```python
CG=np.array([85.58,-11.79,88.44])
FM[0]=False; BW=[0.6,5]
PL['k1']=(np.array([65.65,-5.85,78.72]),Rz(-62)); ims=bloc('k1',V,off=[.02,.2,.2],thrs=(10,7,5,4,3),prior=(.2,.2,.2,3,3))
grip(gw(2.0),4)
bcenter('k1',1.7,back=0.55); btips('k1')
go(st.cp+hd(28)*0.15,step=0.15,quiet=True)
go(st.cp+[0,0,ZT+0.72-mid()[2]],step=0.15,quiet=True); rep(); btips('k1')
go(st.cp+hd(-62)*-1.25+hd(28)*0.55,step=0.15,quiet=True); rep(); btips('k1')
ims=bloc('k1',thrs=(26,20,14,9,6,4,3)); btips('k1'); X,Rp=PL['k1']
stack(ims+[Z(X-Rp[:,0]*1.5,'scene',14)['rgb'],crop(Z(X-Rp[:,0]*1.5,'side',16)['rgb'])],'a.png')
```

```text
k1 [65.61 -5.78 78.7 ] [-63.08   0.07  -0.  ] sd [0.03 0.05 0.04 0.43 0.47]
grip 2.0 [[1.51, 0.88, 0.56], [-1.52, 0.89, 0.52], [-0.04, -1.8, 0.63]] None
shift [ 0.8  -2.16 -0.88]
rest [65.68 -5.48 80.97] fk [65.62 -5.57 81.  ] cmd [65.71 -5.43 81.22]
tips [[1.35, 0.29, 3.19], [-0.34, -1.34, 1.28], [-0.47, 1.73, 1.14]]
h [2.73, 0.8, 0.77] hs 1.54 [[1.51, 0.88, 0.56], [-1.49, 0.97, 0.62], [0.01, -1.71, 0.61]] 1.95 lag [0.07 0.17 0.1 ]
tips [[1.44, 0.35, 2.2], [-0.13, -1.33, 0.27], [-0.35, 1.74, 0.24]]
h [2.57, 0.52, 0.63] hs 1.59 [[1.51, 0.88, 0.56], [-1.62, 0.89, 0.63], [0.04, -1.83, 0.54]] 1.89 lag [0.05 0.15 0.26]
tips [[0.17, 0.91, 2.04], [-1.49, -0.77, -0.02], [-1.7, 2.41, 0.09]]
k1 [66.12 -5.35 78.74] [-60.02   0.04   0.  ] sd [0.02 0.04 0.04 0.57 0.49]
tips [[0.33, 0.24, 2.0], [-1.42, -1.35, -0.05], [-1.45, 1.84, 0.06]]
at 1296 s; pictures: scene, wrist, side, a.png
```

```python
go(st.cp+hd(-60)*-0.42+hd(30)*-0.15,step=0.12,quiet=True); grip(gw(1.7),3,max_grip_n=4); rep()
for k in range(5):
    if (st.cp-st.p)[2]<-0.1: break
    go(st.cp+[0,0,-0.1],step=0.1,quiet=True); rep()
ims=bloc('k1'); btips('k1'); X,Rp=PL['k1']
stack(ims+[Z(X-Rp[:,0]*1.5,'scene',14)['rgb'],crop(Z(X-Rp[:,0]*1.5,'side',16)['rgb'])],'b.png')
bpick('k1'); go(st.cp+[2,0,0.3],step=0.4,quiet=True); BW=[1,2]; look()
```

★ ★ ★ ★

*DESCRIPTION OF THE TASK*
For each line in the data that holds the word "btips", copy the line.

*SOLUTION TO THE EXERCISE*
bcenter('k1',1.7,back=0.55); btips('k1')
go(st.cp+[0,0,ZT+0.72-mid()[2]],step=0.15,quiet=True); rep(); btips('k1')
go(st.cp+hd(-62)*-1.25+hd(28)*0.55,step=0.15,quiet=True); rep(); btips('k1')
ims=bloc('k1',thrs=(26,20,14,9,6,4,3)); btips('k1'); X,Rp=PL['k1']
ims=bloc('k1'); btips('k1'); X,Rp=PL['k1']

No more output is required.